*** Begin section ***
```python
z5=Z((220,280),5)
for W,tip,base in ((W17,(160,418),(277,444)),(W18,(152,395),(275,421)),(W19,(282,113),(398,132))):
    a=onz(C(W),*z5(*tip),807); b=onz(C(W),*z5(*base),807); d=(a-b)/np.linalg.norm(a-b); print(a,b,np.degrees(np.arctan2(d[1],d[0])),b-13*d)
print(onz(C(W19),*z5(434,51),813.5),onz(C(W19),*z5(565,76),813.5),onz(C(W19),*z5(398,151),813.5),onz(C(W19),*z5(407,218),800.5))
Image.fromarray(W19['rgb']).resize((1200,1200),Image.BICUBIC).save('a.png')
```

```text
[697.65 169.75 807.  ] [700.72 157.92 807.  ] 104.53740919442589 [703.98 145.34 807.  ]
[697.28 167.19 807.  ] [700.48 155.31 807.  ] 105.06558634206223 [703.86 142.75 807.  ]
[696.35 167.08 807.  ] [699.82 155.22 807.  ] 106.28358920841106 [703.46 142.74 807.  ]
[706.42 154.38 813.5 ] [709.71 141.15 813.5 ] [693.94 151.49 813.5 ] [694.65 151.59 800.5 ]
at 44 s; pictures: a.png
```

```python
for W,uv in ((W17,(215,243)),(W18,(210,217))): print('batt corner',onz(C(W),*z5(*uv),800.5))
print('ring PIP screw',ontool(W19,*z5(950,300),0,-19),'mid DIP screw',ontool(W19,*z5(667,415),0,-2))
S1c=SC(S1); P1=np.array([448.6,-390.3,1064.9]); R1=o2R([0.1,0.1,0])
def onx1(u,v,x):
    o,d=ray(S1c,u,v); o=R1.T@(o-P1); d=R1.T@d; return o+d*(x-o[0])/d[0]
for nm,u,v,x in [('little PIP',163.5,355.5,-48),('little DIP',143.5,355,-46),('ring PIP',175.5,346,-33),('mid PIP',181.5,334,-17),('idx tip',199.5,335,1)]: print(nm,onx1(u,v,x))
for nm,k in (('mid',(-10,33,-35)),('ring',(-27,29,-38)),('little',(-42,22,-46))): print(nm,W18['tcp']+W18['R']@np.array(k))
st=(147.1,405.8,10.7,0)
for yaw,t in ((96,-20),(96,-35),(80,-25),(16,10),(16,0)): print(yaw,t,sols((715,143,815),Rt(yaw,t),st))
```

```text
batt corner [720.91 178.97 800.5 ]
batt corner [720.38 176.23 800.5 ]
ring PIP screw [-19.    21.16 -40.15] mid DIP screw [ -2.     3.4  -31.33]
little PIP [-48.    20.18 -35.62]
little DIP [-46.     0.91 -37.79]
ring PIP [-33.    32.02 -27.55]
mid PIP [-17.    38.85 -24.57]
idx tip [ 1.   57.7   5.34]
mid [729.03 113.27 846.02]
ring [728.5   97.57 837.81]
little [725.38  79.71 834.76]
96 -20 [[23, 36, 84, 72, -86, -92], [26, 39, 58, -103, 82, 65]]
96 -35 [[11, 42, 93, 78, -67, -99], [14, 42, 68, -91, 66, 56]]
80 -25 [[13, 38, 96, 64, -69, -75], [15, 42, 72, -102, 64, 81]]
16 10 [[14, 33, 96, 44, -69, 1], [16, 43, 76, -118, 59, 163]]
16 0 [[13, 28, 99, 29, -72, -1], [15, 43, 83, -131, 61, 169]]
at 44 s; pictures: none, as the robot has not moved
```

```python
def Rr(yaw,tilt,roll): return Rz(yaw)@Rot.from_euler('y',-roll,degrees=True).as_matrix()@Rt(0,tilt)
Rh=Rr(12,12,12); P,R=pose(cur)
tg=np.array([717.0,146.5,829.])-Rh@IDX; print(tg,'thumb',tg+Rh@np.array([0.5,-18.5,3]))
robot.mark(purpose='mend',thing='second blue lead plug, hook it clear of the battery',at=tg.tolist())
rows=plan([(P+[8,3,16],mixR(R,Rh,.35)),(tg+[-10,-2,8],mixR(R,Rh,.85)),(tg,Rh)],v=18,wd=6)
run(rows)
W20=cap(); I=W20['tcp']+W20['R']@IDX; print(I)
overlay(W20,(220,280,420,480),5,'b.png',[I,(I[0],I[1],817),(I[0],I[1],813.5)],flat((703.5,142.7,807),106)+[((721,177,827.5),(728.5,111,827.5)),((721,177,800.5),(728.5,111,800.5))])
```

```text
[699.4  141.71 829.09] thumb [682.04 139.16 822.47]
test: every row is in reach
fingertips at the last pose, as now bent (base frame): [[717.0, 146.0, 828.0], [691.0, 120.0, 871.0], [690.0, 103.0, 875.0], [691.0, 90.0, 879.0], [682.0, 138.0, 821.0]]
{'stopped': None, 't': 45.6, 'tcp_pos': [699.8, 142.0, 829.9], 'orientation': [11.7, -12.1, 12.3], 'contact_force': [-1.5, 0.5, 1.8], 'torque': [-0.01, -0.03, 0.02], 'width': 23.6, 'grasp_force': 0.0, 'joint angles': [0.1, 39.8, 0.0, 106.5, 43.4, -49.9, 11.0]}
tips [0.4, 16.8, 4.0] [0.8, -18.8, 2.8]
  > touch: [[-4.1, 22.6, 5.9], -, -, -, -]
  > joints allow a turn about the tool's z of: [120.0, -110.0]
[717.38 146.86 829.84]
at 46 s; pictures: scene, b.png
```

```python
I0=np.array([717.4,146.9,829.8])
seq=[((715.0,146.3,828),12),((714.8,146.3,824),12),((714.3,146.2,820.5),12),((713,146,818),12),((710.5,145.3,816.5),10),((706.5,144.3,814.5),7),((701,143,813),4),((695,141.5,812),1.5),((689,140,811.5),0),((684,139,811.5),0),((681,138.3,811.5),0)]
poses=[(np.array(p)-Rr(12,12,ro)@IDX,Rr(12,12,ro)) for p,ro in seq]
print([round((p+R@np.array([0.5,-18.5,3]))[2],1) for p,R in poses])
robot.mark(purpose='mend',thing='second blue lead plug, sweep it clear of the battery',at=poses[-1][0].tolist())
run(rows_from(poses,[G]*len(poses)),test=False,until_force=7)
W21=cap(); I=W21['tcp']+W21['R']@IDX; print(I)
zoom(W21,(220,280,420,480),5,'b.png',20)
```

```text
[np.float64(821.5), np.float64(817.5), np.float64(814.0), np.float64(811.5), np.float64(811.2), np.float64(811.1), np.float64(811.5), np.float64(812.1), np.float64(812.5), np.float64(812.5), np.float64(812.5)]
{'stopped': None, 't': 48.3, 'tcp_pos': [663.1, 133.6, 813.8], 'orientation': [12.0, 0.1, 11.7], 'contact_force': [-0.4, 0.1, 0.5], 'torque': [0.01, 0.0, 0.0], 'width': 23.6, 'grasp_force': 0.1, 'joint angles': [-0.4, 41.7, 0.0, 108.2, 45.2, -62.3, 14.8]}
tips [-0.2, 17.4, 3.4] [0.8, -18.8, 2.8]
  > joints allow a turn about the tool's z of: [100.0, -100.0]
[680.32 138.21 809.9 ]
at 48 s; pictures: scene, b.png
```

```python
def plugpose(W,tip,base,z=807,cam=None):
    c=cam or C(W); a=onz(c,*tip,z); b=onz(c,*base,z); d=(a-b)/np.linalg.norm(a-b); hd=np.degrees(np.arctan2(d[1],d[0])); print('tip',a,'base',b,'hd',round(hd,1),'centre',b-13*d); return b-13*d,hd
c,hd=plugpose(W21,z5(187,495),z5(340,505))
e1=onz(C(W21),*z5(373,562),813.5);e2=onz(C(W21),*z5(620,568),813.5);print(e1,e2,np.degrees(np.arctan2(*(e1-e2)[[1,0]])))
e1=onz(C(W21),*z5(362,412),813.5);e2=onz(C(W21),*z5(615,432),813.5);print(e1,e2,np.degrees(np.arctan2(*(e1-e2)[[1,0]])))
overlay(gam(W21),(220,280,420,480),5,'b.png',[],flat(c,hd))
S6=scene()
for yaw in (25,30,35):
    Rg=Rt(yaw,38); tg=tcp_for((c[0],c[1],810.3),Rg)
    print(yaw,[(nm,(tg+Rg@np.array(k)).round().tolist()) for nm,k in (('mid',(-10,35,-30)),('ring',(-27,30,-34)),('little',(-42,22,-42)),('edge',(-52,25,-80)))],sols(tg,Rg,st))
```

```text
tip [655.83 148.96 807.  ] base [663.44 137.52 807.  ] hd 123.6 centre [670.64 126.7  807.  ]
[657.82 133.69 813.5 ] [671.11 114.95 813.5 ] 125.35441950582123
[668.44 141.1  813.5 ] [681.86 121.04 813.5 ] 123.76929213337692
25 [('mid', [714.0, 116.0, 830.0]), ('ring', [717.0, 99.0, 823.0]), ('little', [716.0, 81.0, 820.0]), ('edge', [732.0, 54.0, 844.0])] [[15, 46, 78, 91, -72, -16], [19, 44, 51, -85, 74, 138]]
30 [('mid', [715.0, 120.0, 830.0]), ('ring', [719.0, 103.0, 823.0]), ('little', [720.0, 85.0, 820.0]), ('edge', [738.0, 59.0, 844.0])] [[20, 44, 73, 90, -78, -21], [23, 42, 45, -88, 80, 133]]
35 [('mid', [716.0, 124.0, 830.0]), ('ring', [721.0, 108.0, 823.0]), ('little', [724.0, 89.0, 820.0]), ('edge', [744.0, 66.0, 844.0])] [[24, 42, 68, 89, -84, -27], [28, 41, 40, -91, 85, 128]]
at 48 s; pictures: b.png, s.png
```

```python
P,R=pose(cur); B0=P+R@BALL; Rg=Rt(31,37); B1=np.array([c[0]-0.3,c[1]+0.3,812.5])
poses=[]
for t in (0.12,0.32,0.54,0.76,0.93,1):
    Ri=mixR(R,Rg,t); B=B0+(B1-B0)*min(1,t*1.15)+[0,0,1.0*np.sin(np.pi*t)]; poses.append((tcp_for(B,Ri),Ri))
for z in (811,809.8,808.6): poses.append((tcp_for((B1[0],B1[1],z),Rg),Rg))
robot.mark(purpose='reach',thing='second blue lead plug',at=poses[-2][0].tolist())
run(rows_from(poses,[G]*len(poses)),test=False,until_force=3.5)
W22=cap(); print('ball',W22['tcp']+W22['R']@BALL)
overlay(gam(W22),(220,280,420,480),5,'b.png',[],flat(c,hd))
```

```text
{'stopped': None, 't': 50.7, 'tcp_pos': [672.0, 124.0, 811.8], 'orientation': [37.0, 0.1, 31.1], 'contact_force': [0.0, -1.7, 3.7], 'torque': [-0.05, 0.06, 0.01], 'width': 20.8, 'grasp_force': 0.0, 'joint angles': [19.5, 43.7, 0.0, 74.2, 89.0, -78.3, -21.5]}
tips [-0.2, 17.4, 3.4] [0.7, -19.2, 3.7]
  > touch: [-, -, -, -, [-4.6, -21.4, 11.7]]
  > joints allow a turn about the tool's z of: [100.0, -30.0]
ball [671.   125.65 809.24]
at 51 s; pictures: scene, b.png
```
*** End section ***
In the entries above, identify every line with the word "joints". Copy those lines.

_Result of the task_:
  > joints allow a turn about the tool's z of: [120.0, -110.0]
  > joints allow a turn about the tool's z of: [100.0, -100.0]
  > joints allow a turn about the tool's z of: [100.0, -30.0]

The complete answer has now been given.